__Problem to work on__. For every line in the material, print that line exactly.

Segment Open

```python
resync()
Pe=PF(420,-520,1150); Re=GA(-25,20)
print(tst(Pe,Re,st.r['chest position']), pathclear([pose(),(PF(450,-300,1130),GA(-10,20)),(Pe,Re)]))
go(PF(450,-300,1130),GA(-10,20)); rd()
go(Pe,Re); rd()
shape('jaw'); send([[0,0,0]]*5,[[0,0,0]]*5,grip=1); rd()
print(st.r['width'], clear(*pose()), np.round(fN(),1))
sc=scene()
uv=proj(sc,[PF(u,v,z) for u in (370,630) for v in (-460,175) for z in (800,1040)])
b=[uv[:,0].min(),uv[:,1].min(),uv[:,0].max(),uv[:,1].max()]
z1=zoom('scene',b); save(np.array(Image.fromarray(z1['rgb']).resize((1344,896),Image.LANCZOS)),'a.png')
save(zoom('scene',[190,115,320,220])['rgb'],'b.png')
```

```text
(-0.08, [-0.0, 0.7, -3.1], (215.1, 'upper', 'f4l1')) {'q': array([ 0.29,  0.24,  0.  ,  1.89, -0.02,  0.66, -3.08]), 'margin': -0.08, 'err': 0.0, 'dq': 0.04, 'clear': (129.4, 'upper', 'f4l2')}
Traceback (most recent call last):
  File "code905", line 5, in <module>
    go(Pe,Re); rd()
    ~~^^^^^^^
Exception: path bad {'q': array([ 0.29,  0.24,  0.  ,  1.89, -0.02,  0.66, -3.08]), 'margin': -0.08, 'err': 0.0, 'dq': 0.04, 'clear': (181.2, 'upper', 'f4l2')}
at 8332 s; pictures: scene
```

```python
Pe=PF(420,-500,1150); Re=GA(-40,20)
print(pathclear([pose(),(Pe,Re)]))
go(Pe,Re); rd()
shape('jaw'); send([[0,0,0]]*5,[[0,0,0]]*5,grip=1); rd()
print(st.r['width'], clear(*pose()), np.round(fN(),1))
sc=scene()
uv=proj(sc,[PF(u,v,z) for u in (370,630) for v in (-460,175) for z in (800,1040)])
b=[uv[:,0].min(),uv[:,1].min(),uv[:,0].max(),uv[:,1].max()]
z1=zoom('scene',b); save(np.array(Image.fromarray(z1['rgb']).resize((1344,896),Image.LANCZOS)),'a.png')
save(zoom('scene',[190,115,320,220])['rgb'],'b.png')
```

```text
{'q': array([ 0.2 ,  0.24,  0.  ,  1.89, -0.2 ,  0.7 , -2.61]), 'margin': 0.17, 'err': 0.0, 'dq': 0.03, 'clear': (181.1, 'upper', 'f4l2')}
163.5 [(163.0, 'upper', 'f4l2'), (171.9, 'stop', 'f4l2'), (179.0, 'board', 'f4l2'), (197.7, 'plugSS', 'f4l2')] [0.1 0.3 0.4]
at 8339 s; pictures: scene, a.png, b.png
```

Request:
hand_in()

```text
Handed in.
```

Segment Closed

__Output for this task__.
```python
resync()
Pe=PF(420,-520,1150); Re=GA(-25,20)
print(tst(Pe,Re,st.r['chest position']), pathclear([pose(),(PF(450,-300,1130),GA(-10,20)),(Pe,Re)]))
go(PF(450,-300,1130),GA(-10,20)); rd()
go(Pe,Re); rd()
shape('jaw'); send([[0,0,0]]*5,[[0,0,0]]*5,grip=1); rd()
print(st.r['width'], clear(*pose()), np.round(fN(),1))
sc=scene()
uv=proj(sc,[PF(u,v,z) for u in (370,630) for v in (-460,175) for z in (800,1040)])
b=[uv[:,0].min(),uv[:,1].min(),uv[:,0].max(),uv[:,1].max()]
z1=zoom('scene',b); save(np.array(Image.fromarray(z1['rgb']).resize((1344,896),Image.LANCZOS)),'a.png')
save(zoom('scene',[190,115,320,220])['rgb'],'b.png')
```

```text
(-0.08, [-0.0, 0.7, -3.1], (215.1, 'upper', 'f4l1')) {'q': array([ 0.29,  0.24,  0.  ,  1.89, -0.02,  0.66, -3.08]), 'margin': -0.08, 'err': 0.0, 'dq': 0.04, 'clear': (129.4, 'upper', 'f4l2')}
Traceback (most recent call last):
  File "code905", line 5, in <module>
    go(Pe,Re); rd()
    ~~^^^^^^^
Exception: path bad {'q': array([ 0.29,  0.24,  0.  ,  1.89, -0.02,  0.66, -3.08]), 'margin': -0.08, 'err': 0.0, 'dq': 0.04, 'clear': (181.2, 'upper', 'f4l2')}
at 8332 s; pictures: scene
```

```python
Pe=PF(420,-500,1150); Re=GA(-40,20)
print(pathclear([pose(),(Pe,Re)]))
go(Pe,Re); rd()
shape('jaw'); send([[0,0,0]]*5,[[0,0,0]]*5,grip=1); rd()
print(st.r['width'], clear(*pose()), np.round(fN(),1))
sc=scene()
uv=proj(sc,[PF(u,v,z) for u in (370,630) for v in (-460,175) for z in (800,1040)])
b=[uv[:,0].min(),uv[:,1].min(),uv[:,0].max(),uv[:,1].max()]
z1=zoom('scene',b); save(np.array(Image.fromarray(z1['rgb']).resize((1344,896),Image.LANCZOS)),'a.png')
save(zoom('scene',[190,115,320,220])['rgb'],'b.png')
```

```text
{'q': array([ 0.2 ,  0.24,  0.  ,  1.89, -0.2 ,  0.7 , -2.61]), 'margin': 0.17, 'err': 0.0, 'dq': 0.03, 'clear': (181.1, 'upper', 'f4l2')}
163.5 [(163.0, 'upper', 'f4l2'), (171.9, 'stop', 'f4l2'), (179.0, 'board', 'f4l2'), (197.7, 'plugSS', 'f4l2')] [0.1 0.3 0.4]
at 8339 s; pictures: scene, a.png, b.png
```

Request:
hand_in()

```text
Handed in.
```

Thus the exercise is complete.